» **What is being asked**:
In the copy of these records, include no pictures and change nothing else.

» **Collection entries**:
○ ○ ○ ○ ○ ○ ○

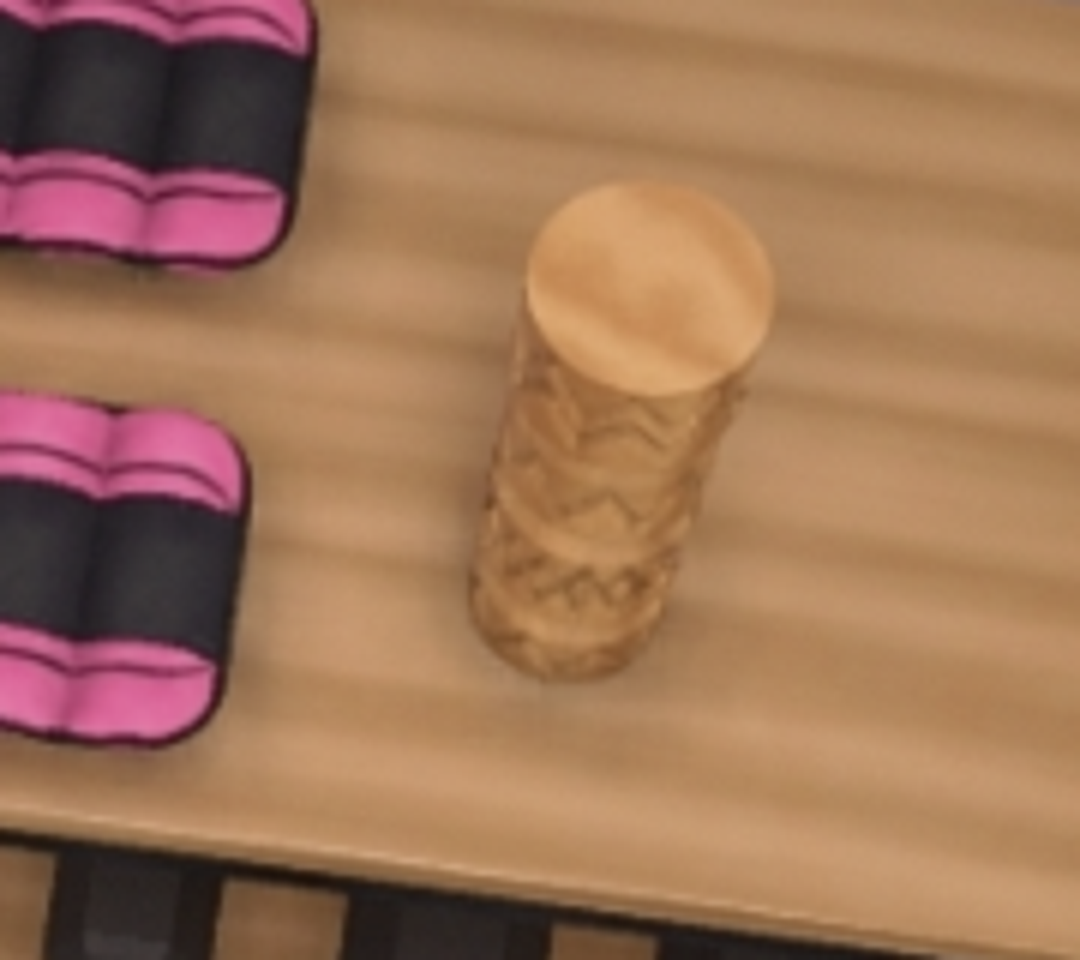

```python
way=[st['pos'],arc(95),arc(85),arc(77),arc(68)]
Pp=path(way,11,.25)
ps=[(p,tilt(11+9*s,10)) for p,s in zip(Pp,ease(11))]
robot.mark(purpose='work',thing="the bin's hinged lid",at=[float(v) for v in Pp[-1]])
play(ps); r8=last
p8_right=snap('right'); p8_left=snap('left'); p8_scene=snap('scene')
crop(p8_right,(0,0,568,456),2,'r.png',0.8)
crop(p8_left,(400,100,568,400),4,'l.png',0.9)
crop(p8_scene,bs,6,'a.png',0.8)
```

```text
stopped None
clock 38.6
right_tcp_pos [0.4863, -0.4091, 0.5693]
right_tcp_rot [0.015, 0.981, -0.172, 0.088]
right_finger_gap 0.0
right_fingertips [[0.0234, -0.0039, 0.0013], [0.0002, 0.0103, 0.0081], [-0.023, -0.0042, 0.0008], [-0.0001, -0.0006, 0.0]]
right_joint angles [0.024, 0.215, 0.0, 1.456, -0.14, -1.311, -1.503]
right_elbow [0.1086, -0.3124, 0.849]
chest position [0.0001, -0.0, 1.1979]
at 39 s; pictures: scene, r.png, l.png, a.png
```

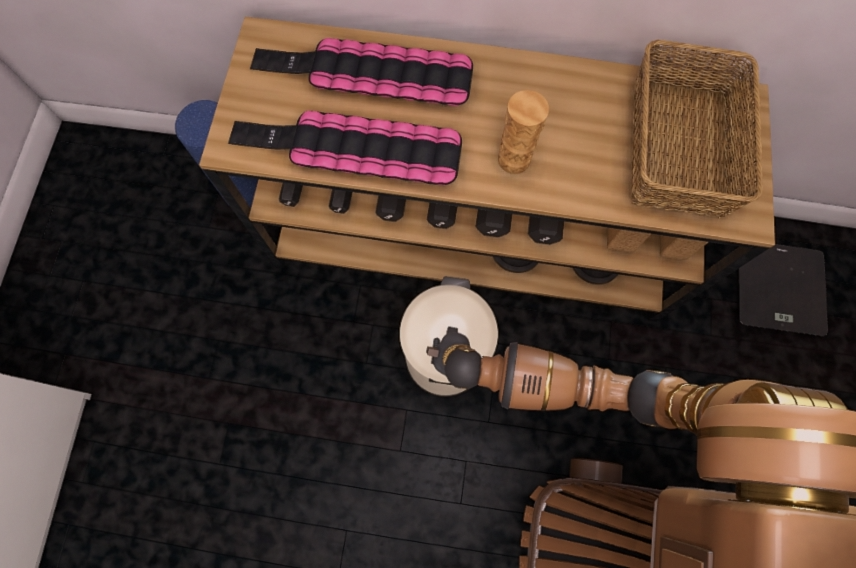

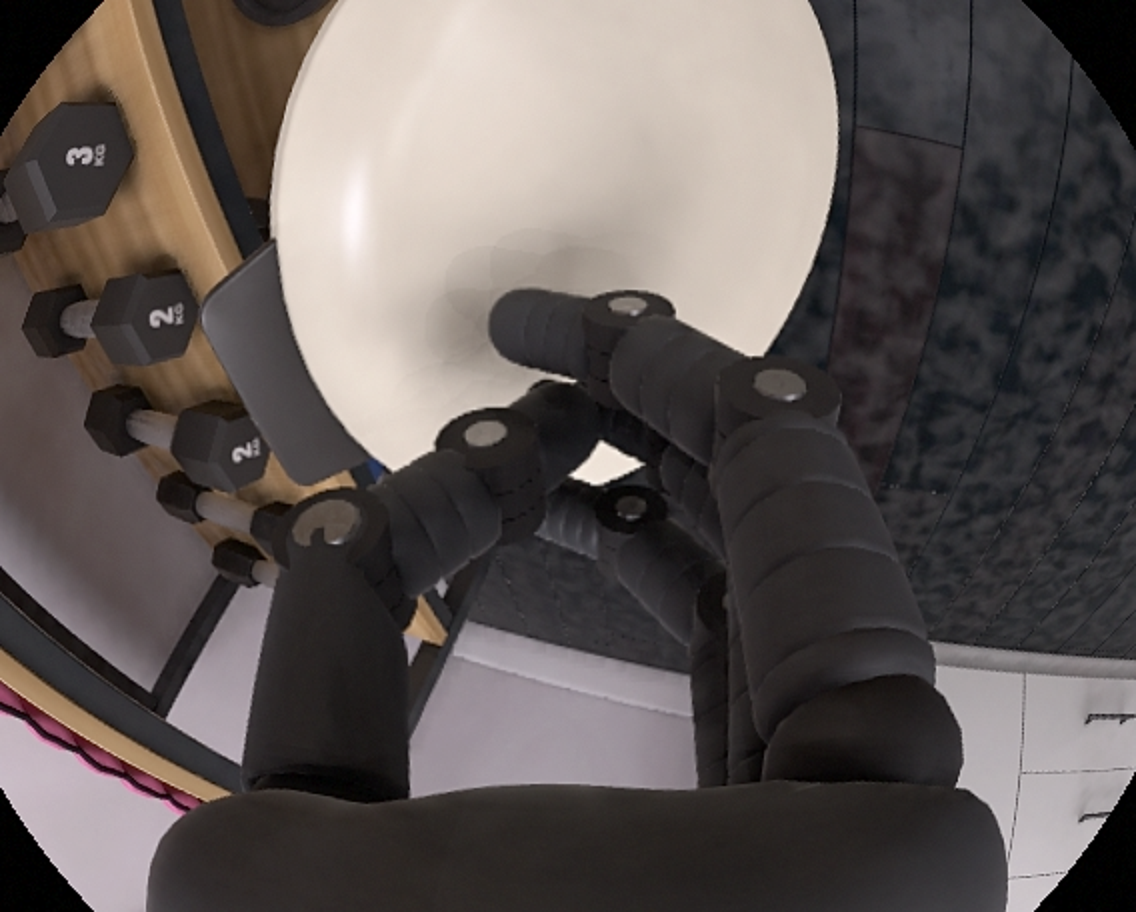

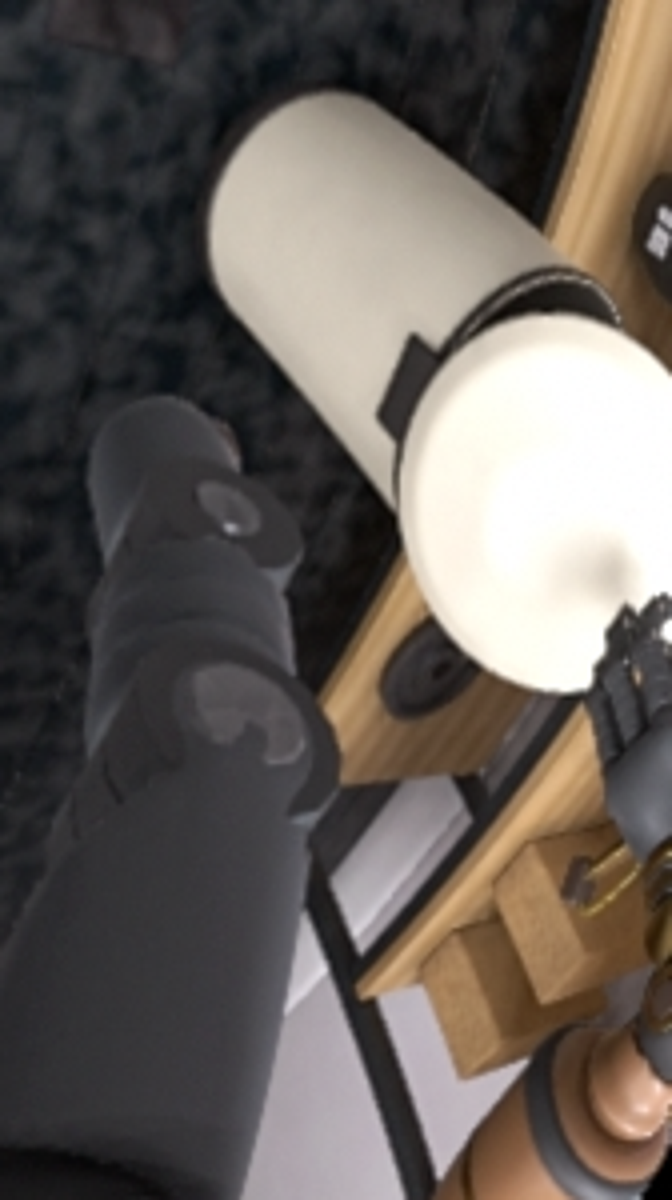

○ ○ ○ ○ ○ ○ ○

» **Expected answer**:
```python
way=[st['pos'],arc(95),arc(85),arc(77),arc(68)]
Pp=path(way,11,.25)
ps=[(p,tilt(11+9*s,10)) for p,s in zip(Pp,ease(11))]
robot.mark(purpose='work',thing="the bin's hinged lid",at=[float(v) for v in Pp[-1]])
play(ps); r8=last
p8_right=snap('right'); p8_left=snap('left'); p8_scene=snap('scene')
crop(p8_right,(0,0,568,456),2,'r.png',0.8)
crop(p8_left,(400,100,568,400),4,'l.png',0.9)
crop(p8_scene,bs,6,'a.png',0.8)
```

```text
stopped None
clock 38.6
right_tcp_pos [0.4863, -0.4091, 0.5693]
right_tcp_rot [0.015, 0.981, -0.172, 0.088]
right_finger_gap 0.0
right_fingertips [[0.0234, -0.0039, 0.0013], [0.0002, 0.0103, 0.0081], [-0.023, -0.0042, 0.0008], [-0.0001, -0.0006, 0.0]]
right_joint angles [0.024, 0.215, 0.0, 1.456, -0.14, -1.311, -1.503]
right_elbow [0.1086, -0.3124, 0.849]
chest position [0.0001, -0.0, 1.1979]
at 39 s; pictures: scene, r.png, l.png, a.png
```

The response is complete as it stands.